「プレスから見るカンボジア」     プノンペン(カンボジア)  '95 . 9

 ベトナム、カンボジアとも、思ったよりプレスは自由のようだ。両国とも、母国語の新聞が7紙くらい、英字が2紙といったところで、街角のキオスクのような店に並べられている。

 残念ながら私は英字新聞しか読めないが、両国の新聞記事の中味には、かなりの違いがある。端的にいうと、ベトナムが「活況、成長」、カンボジアが「犯罪、復興」といった印象だ。

 例えば、日刊の"Vietnam News"には、"VN Need not fear ASEAN trading competition" といった経済成長著しい記事が明らかに多いが、"Phnom Penn Post" にはshooting , kidnapping といった文字が並び、暗い話題が多い。明るい話題といえば、教育システムを確立する計画がEU、UNICEF 、UNESCOの協力によって動き出した、といった「復興」ニュースだ。

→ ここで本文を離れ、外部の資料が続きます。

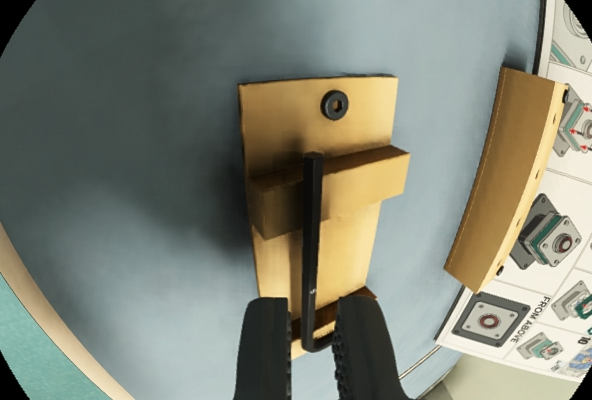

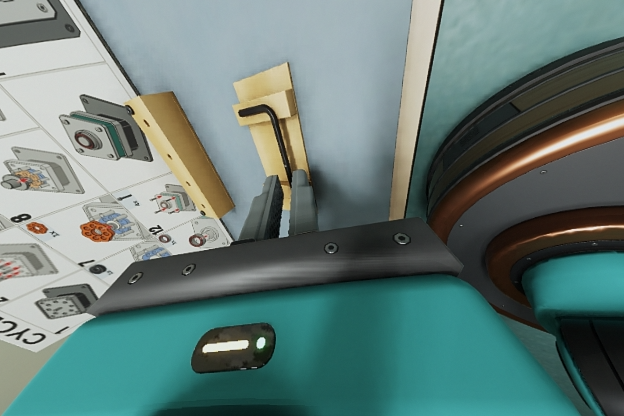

 "Phnom penn Post" という新聞の一面に面白い記事が載っていた。

 "Einglish teachers told not to discuss politics with students"なる見出し。the Royal Government の新しい命令である。教育省のコメントが載っている。「多くの教師が、プノンペンポスト、バンコクポストといった新聞から引用するが、それは大抵、政治的なもので政府を批判している」「政治・腐敗・政府批判を禁止し、調査員が学校を徘徊するらしい。違反者は法廷に送られる。」

 要するに、政府が教師の人権侵害をしている、という要旨の記事であるわけだが、確かに、いわゆる先進国内の人権基準でいえば、批判したくもなる事実だ。

 しかし、必ずしも、「教師が言論の自由を奪われること」を批判するだけでは、賢明とは言えない。物事には裏表がある。まず、こういった記事が出版されていること自体が進歩だ。それに、国連が入って選挙をやり、やっと安定してきたところに、安易な政府批判で安定を崩され、振出しに戻されたくないというのが政府と援助している先進国外務省の考えだろう。

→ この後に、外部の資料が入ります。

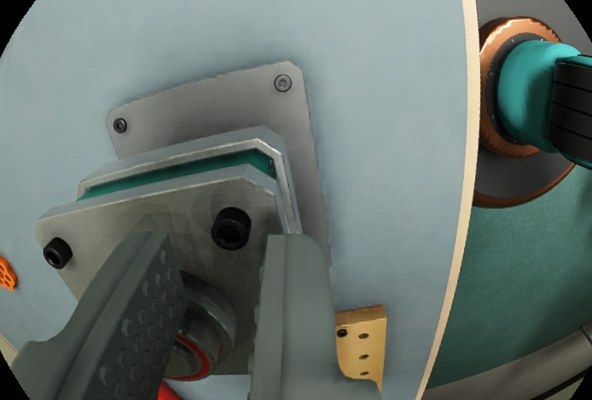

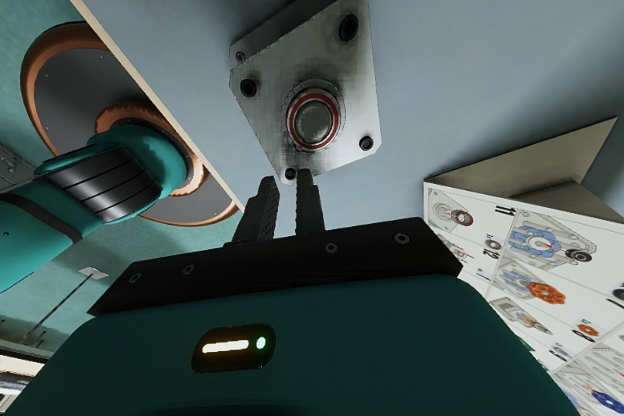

 経済成長と政治の安定は不可分の関係にある。戦後の日本も、事実上、自民党という一党支配であったし、台湾、韓国もそれに近い。ベトナム・中国も共産党支配だ。

 しかも、カンボジアは、明らかに経済の安定以前の段階で、政治が安定しかかっているのが現状だ。こうした一方的な報道には、疑問を感じてならない。どうして裏表の主張が紹介されないのか。ディベート的思考で物事の表裏を明らかにし、読者に良い判断材料を与えるのがプレスの役割ではないのか。

 一面だけを伝える記者にはなりたくないものである。